Traders’ risk appetite was expected to remain limited by concerns the Federal Reserve’s desire to combat rampant inflation with still-higher borrowing costs will hurt economic activity and crimp corporate earnings.

“This is an awful stock market environment that is grappling with a weakening economy, uncertainty over earnings and how long the Fed’s tightening will last, and sentiment issues with an extremely risk averse investor psychology,” said David Bahnsen, chief investment officer at The Bahnsen Group, a wealth management firm based in Newport Beach, Calif. with $3.85 billion in assets under management.

“While we believe a recession is inevitable, it’s impossible to factor this into an actionable stock market view because we don’t know how much recession risk is already priced into markets,” he said, in emailed comments. “There is a significant chance that by the time we are in a recession, markets will already be pricing in the recovery, as markets are forward looking.”

See: Robert Shiller created an index that shows investors’ fear of a stock market crash. Here’s what it’s saying now.
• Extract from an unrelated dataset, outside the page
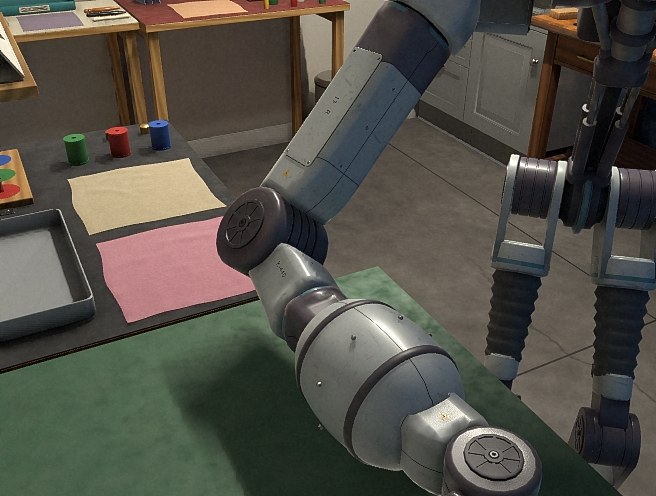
The policy-sensitive 2-year Treasury yield TMUBMUSD02Y, 4.278% on Tuesday pulled back after rising above 4.3%, near its highest level since 2007. The short-duration benchmark was nearly 400 basis points lower a year ago before the Fed embarked on a rate hiking campaign to tackle consumer price rises running at their fastest pace in 40-years. The 10-year Treasury yield TMUBMUSD10Y, 3.907% briefly popped above 4% again in early trading but was at 3.923% in recent trade.
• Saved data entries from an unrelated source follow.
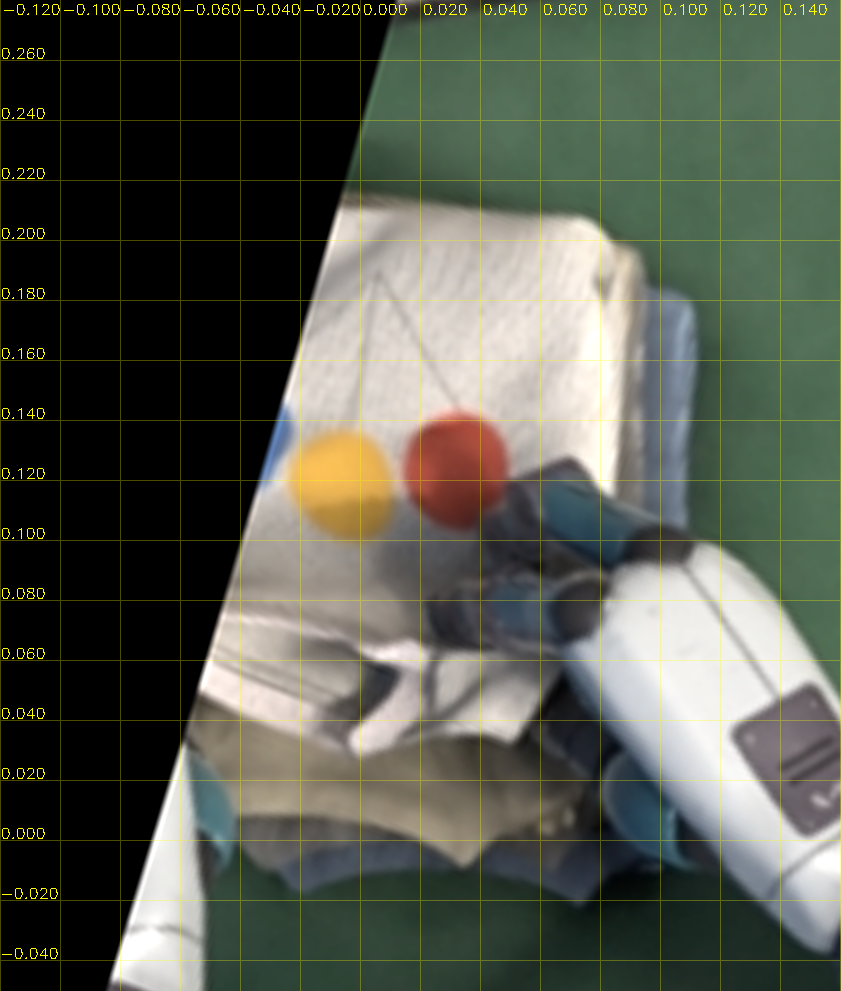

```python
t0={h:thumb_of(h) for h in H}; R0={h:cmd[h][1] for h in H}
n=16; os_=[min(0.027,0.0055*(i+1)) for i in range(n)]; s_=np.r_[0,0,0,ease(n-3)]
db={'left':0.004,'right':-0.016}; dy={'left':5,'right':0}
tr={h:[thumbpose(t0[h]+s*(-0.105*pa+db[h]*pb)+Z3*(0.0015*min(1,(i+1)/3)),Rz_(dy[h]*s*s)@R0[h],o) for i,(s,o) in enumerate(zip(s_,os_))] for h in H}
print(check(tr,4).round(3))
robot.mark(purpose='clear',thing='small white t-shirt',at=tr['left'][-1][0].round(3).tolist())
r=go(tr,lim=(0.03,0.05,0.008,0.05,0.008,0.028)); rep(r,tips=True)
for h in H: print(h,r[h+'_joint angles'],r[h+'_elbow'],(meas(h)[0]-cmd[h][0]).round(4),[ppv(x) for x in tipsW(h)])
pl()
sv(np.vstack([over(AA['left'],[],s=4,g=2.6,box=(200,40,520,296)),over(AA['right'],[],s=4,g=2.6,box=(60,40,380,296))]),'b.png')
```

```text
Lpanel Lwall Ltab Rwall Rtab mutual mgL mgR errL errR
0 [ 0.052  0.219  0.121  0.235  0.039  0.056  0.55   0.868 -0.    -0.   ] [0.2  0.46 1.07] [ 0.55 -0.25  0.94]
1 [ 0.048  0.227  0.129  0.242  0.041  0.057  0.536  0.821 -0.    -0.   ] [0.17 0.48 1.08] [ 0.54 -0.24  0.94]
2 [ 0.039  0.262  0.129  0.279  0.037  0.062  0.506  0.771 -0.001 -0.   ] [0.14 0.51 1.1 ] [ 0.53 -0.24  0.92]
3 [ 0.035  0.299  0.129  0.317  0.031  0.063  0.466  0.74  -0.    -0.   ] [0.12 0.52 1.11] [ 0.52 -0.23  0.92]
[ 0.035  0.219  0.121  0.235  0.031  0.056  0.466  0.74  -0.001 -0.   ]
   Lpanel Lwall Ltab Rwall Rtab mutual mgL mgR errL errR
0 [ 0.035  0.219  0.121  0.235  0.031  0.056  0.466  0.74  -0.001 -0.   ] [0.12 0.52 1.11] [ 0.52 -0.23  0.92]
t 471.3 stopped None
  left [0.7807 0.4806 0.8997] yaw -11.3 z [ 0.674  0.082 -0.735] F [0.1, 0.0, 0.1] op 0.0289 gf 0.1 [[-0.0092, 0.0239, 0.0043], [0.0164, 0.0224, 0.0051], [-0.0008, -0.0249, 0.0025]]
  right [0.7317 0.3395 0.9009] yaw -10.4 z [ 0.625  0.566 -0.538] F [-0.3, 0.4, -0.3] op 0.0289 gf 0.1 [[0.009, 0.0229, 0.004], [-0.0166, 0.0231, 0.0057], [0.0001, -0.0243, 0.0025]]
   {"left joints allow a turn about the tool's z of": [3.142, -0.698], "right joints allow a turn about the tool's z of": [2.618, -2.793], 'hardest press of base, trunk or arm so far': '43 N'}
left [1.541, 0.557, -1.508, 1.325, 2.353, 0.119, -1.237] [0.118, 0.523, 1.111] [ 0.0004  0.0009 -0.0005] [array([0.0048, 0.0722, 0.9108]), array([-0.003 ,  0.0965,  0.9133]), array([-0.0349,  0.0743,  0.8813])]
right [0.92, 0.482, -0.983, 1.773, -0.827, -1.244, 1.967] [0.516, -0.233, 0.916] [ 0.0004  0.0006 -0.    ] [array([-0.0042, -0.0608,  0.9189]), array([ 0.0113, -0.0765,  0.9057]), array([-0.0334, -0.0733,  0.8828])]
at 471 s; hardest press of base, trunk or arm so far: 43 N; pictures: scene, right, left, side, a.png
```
The Bank of England said Tuesday that it would expand its daily U.K. bond purchase operations to include index-linked gilts, the second move this week aimed at trying to calm market volatility.

The International Monetary Fund cut its outlook for economic growth in the United States to 1.6% this year, down from a July forecast of 2.3%. It expects meager 1% U.S. growth in 2023.

JPMorgan Chase JPM, -1.90% CEO Jamie Dimon has warned additional rate rises will be particularly painful, and the S&P 500 could fall by another 20%. The benchmark is already down 24.2% so far in 2022. The tech-heavy Nasdaq Composite has shed 32.6% over the same period and sits at its lowest since July 2020.

“With the U.S. 10-year yield back at the 4% level this morning, we expect the pressure to continue in U.S. equities and our thesis is also that the upcoming Q3 earnings season starting this week will lead to earnings downgrades and disappointments in the outlook,” said Peter Ganry, head of equity strategy at Saxo Bank.

Deep Dive: The stock market is in trouble. That’s because the the bond market is ‘very close to a crash.’

JPMorgan Chase on Friday will help kick off the third-quarter corporate earnings season alongside peers Citigroup C, -1.71% and Morgan Stanley MS, -1.80%. Analysts expect S&P 500 index aggregate earnings will grow by 4.5% for the period, though much of this is driven by an expected 6.3% gain for energy stocks, according to Refinitiv. Financials’ earnings are forecast to fall 1.6%.

The market must contend with U.S. producer prices data on Wednesday and the consumer prices data on Thursday, reports that should further impact investors’ thinking on the Fed’s policy trajectory.

The dollar DXY, -0.01% has been propelled sharply higher by the Fed’s relatively aggressive rate-hiking cycle, and the currency’s strength is seen as yet another headwind for the earnings of U.S. multinationals. The ICE U.S. Dollar Index backed off 0.2% on Tuesday.

Companies in focus
  • Shares of Coinbase Global Inc. COIN, +3.82% fell 0.6% after the digital currency brokerage firm said it inked a deal with Google, a unit of Alphabet Inc., to use Google Cloud as its strategic cloud partner to build advanced exchange and data services.